Checking your assumptions
A workflow-based method to check the suitability of assumptions in complex statistical models gives researchers an efficient tool for selecting the right model.
King Abdullah University of Science & Technology (KAUST)
image: A new KAUST-developed workflow helps researchers efficiently test and validate the assumptions underlying complex statistical models to ensure more reliable results. © 2025 KAUST
Credit: © 2025 KAUST
A three-step model checking workflow has the potential to revolutionize how researchers evaluate the suitability of their statistical models for specific datasets. Developed by KAUST, the workflow is a computationally efficient alternative to existing model diagnostics that will give researchers more confidence in model selection[1].
“When we build statistical models to analyze complex datasets, such as climate or biomedical data, we inevitably make assumptions about the underlying statistical distributions, dependencies, and how things change over space and time,” says Rafael Cabral from the research team. “But two crucial questions are often overlooked: ‘Are my model assumptions reasonable?’ and ‘If I change these assumptions, how much would that affect the final results such as predictions or decisions?’ We have developed a principles-based way to answer those questions.”

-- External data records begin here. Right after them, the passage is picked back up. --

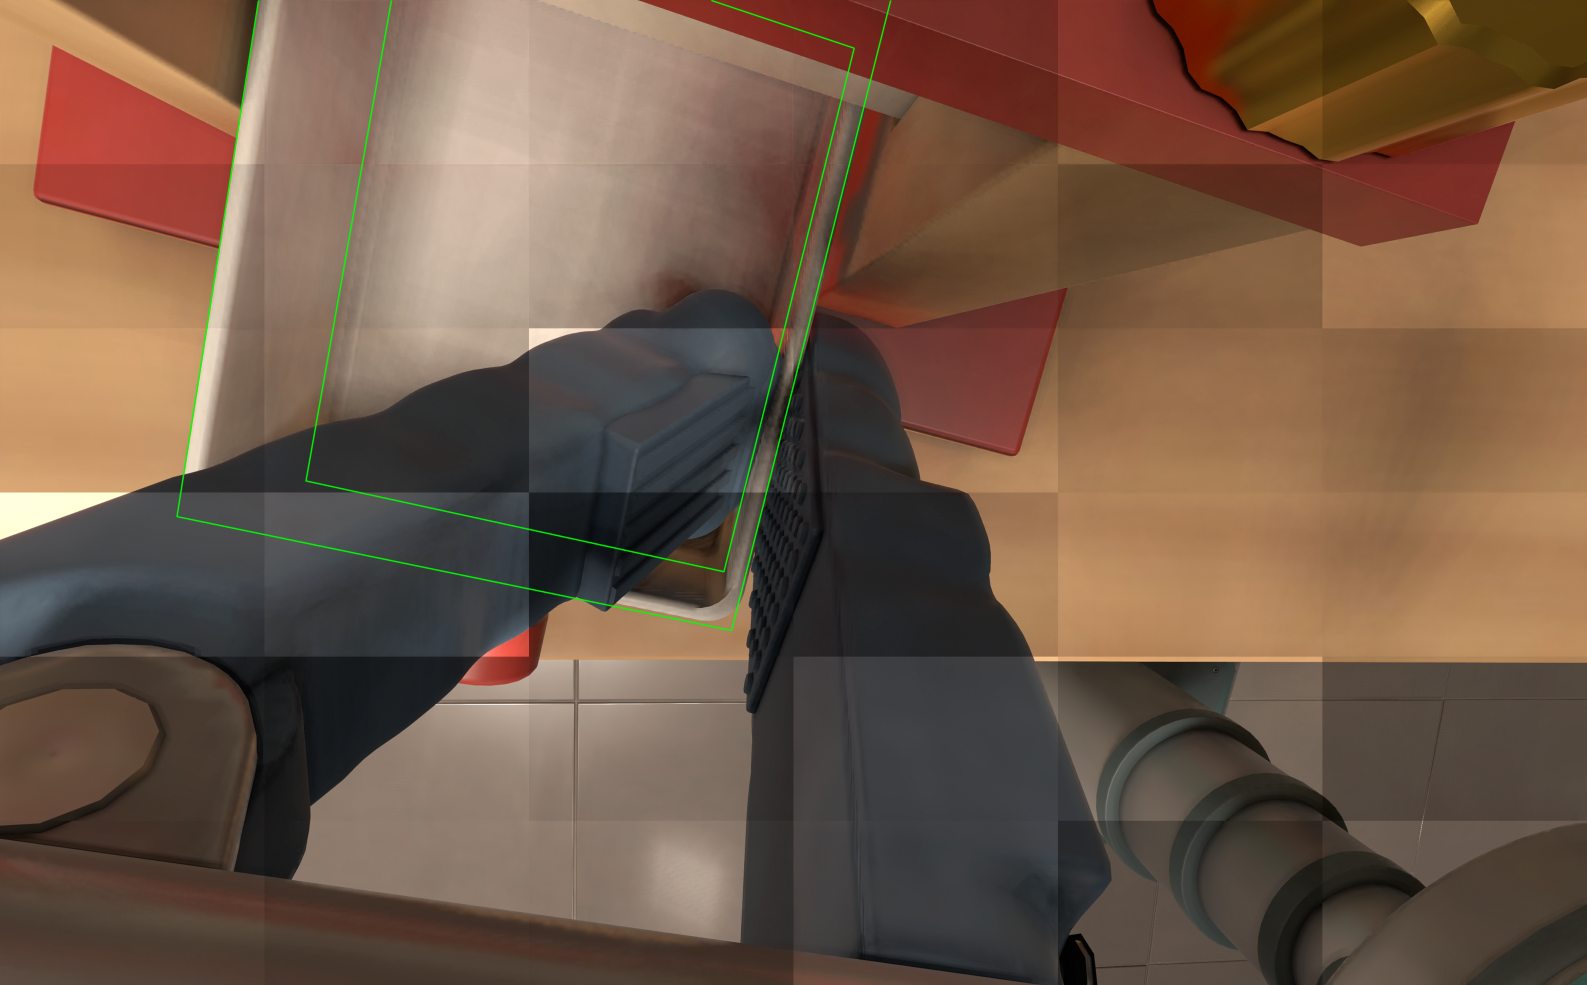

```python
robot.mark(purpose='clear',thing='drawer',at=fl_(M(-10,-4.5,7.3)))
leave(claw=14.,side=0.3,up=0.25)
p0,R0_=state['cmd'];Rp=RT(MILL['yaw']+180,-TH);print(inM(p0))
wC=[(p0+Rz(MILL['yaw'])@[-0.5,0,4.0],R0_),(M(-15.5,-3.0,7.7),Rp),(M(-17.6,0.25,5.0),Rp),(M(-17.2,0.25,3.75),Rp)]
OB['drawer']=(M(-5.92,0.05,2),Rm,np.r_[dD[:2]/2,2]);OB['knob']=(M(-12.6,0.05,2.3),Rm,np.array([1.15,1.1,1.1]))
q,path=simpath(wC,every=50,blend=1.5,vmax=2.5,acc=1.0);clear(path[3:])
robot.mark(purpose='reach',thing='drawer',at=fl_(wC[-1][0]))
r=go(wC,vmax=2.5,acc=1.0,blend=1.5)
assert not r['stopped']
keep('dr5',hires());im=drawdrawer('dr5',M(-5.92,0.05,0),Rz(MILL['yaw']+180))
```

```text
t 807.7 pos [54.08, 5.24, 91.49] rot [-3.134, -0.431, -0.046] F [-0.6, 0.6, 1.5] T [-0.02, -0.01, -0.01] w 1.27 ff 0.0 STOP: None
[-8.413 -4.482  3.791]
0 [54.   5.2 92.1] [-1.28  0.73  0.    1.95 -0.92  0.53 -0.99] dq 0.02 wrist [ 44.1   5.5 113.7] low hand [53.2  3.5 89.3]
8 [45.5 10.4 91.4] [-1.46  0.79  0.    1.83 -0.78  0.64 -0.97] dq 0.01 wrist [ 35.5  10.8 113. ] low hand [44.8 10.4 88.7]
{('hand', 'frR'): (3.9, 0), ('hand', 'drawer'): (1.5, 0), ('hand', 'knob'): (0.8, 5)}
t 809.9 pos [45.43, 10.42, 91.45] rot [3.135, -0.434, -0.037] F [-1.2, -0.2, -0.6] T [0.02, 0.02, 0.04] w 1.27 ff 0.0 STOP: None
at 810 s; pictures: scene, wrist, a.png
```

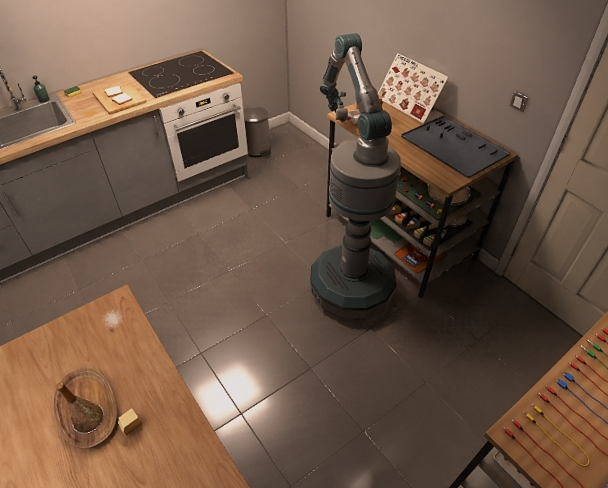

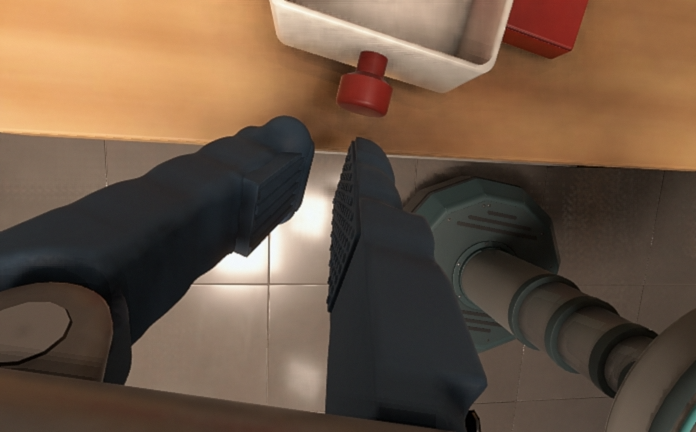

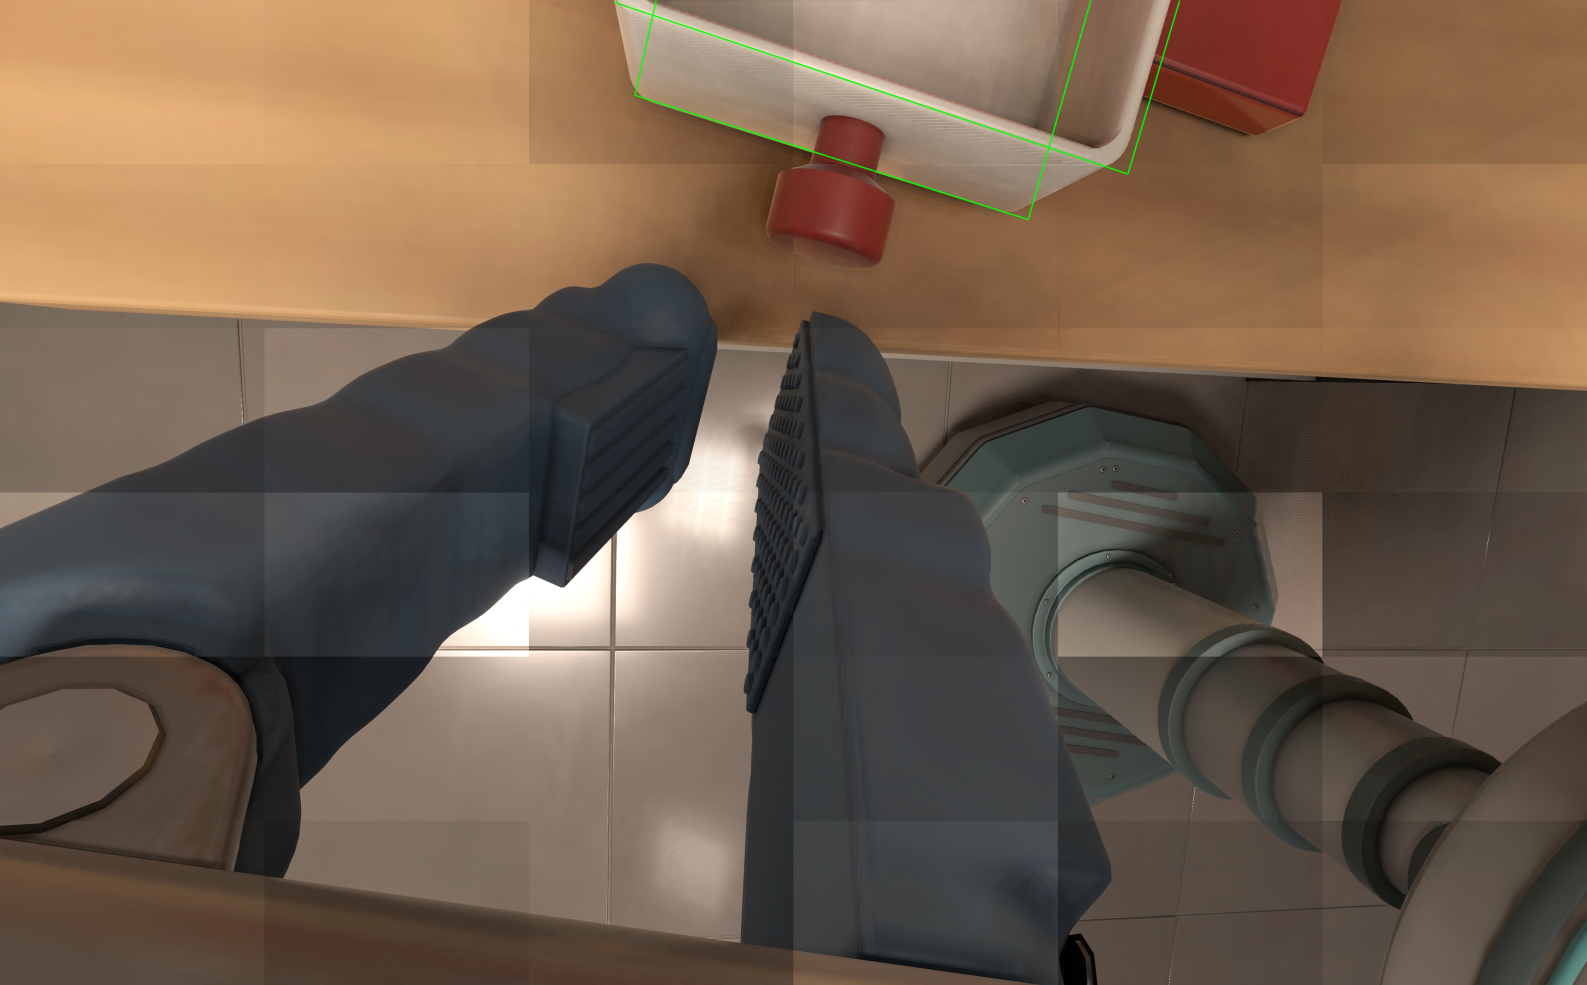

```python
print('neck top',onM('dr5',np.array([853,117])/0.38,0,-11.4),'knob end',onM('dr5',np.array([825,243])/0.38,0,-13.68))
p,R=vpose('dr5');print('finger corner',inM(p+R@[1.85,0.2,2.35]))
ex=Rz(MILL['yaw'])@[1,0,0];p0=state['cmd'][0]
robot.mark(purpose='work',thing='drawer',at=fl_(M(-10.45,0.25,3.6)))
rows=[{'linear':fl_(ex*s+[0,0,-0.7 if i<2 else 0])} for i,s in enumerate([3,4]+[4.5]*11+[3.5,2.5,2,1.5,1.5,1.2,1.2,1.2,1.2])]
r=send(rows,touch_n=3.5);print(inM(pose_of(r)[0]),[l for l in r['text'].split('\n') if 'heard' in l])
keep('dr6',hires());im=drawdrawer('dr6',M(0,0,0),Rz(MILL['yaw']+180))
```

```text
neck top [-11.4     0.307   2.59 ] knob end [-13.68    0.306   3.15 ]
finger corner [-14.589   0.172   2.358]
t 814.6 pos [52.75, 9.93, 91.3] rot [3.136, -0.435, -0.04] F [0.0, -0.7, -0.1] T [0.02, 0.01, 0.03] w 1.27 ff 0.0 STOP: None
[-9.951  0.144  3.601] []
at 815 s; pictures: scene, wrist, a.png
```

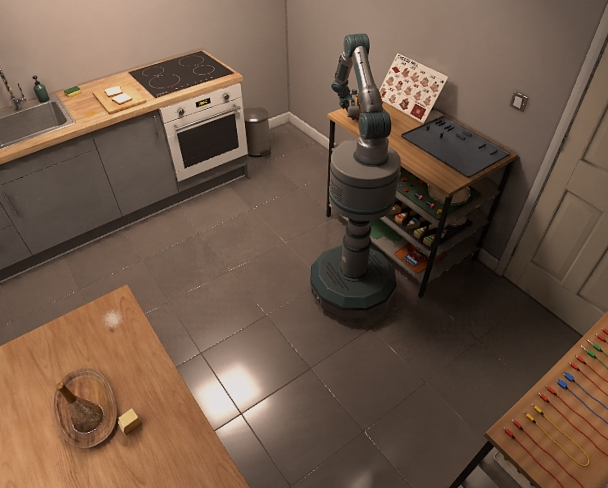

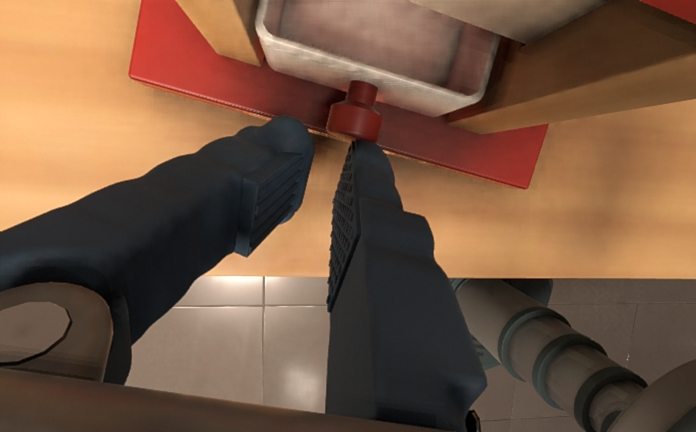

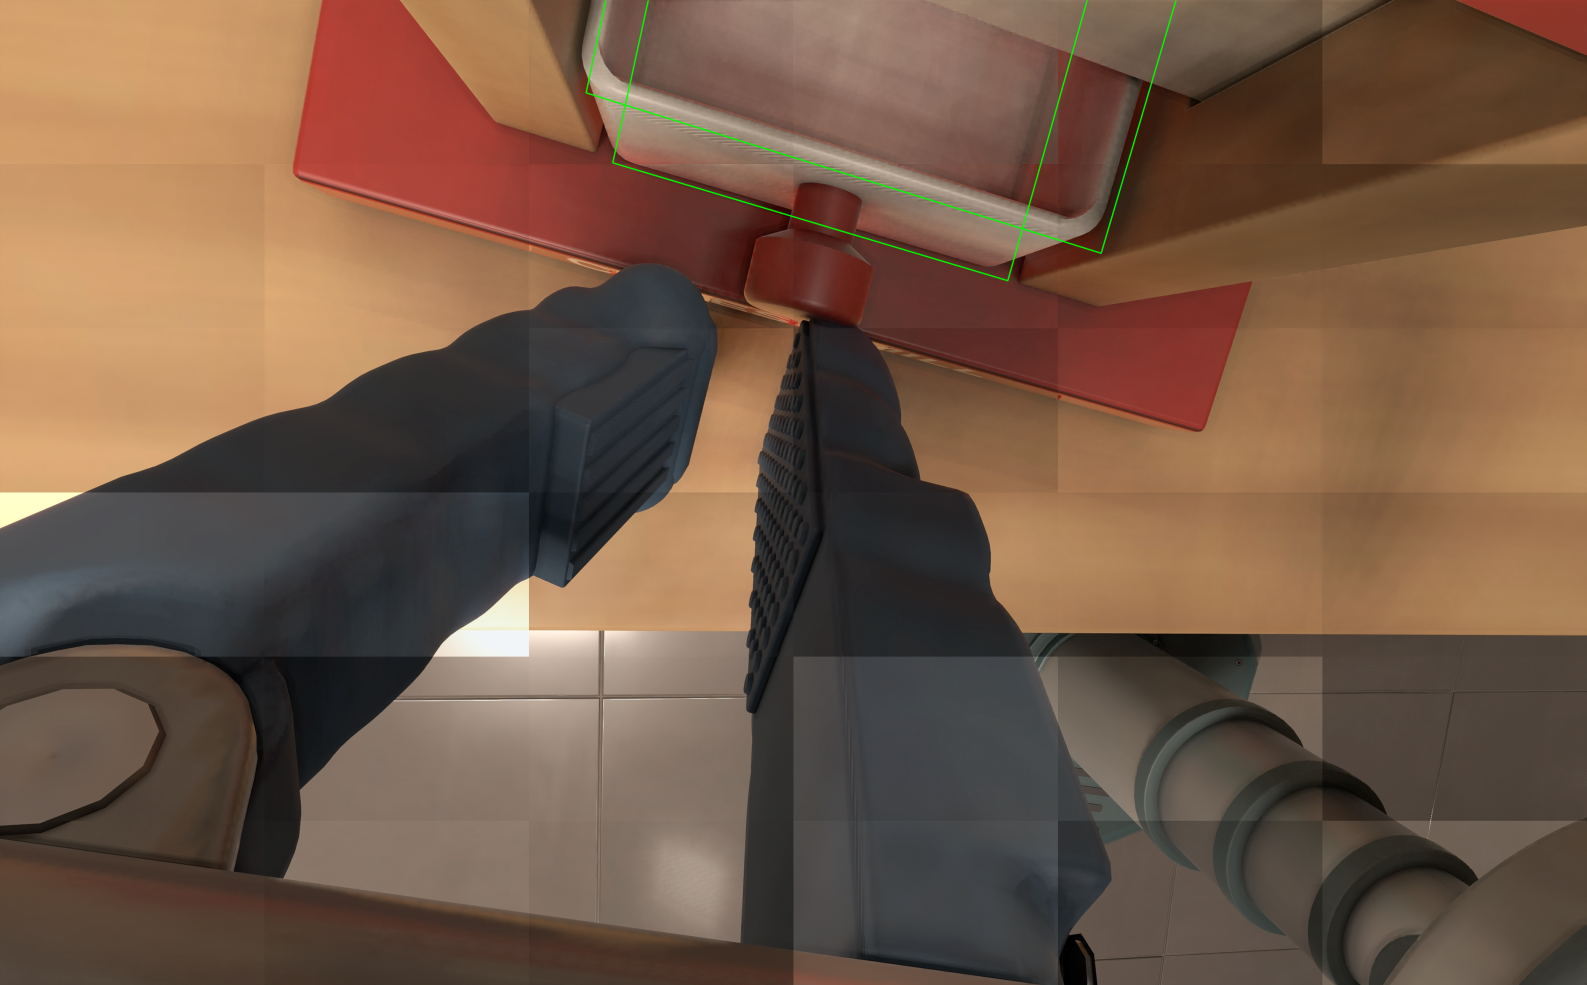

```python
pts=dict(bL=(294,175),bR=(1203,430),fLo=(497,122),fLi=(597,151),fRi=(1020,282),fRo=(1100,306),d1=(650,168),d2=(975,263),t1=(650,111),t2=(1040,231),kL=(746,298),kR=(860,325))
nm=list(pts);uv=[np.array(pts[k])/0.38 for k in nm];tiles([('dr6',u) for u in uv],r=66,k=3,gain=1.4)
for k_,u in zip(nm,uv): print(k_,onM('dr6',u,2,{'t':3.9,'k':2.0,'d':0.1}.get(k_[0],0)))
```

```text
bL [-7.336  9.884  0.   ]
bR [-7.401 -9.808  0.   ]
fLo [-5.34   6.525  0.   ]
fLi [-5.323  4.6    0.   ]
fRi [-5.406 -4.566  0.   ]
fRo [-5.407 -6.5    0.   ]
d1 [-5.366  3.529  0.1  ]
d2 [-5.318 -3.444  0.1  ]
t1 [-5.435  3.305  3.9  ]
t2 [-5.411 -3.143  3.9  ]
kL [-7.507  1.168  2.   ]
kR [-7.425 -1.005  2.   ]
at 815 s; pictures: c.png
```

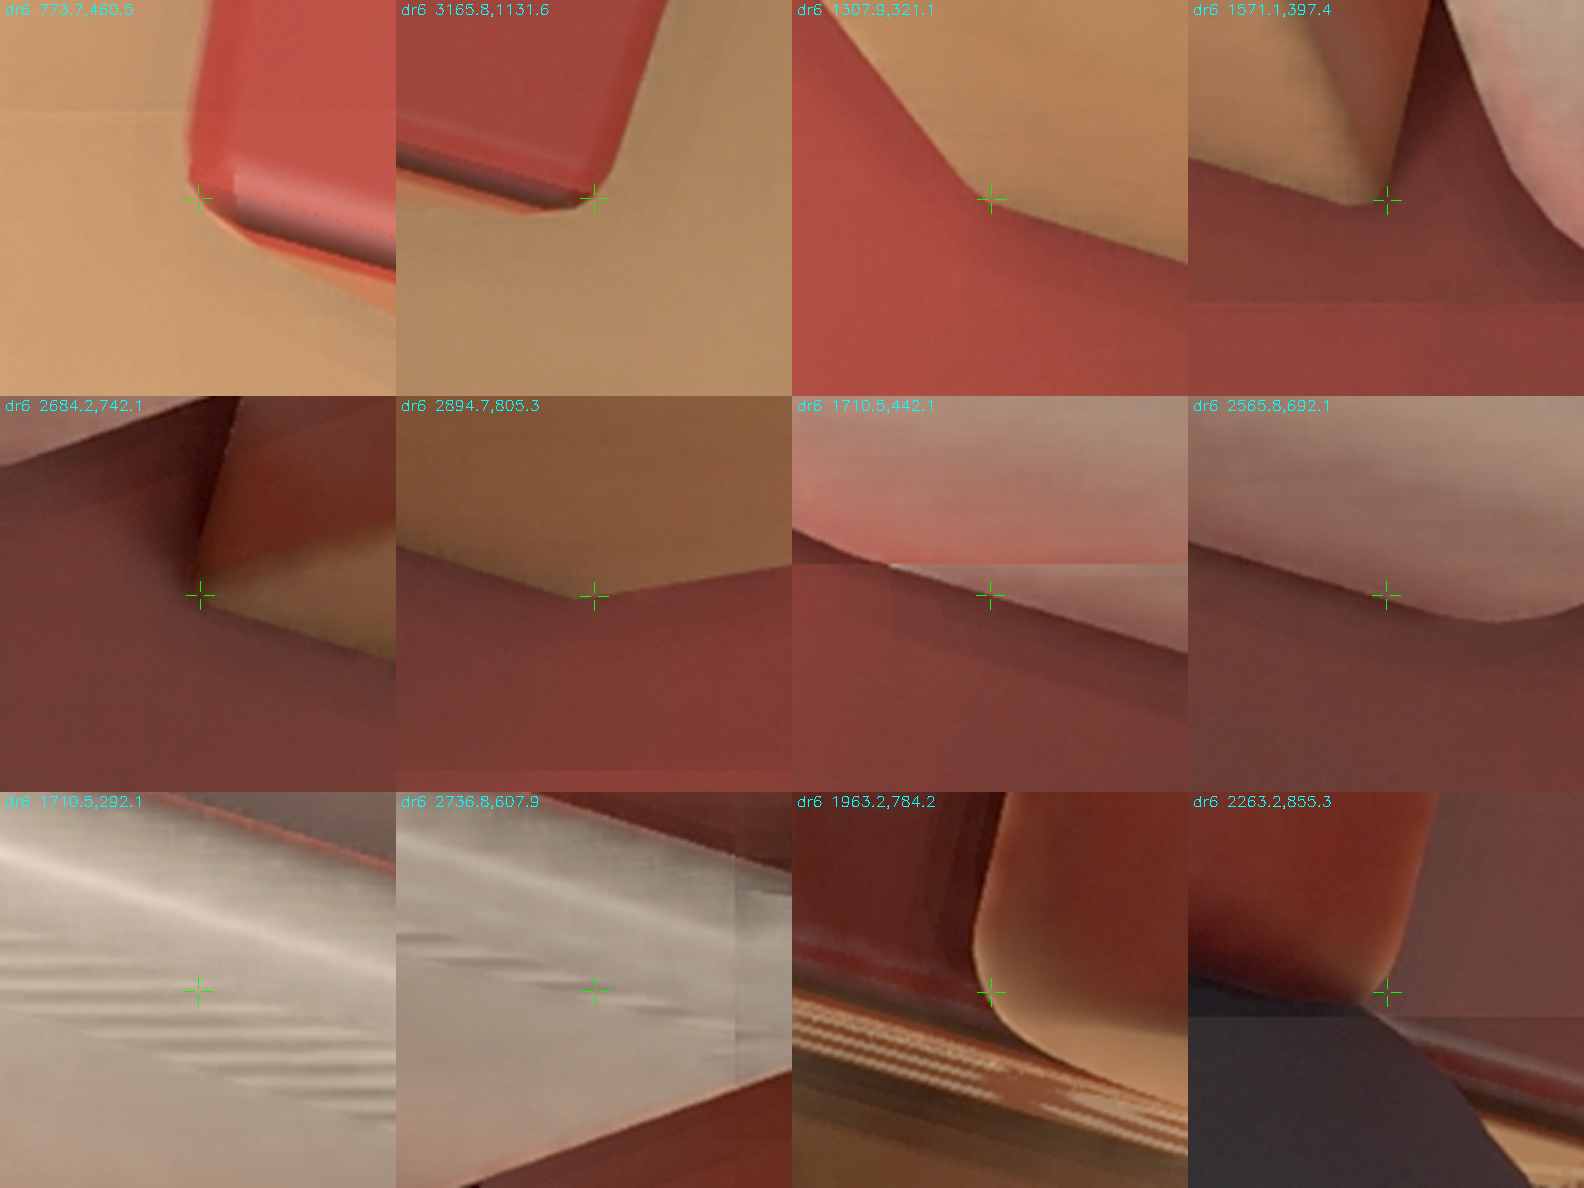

Modern statistical models often contain multiple layers and include hidden components that cannot be directly observed. Existing model-checking tools focus only on the top observable layer, and whether the model has a reasonable fit to the observed data. However, fit alone does not reveal whether the underlying structural assumptions – such as a ‘bell-curve’ Gaussian versus a skewed non-Gaussian distribution – are correct for the given dataset.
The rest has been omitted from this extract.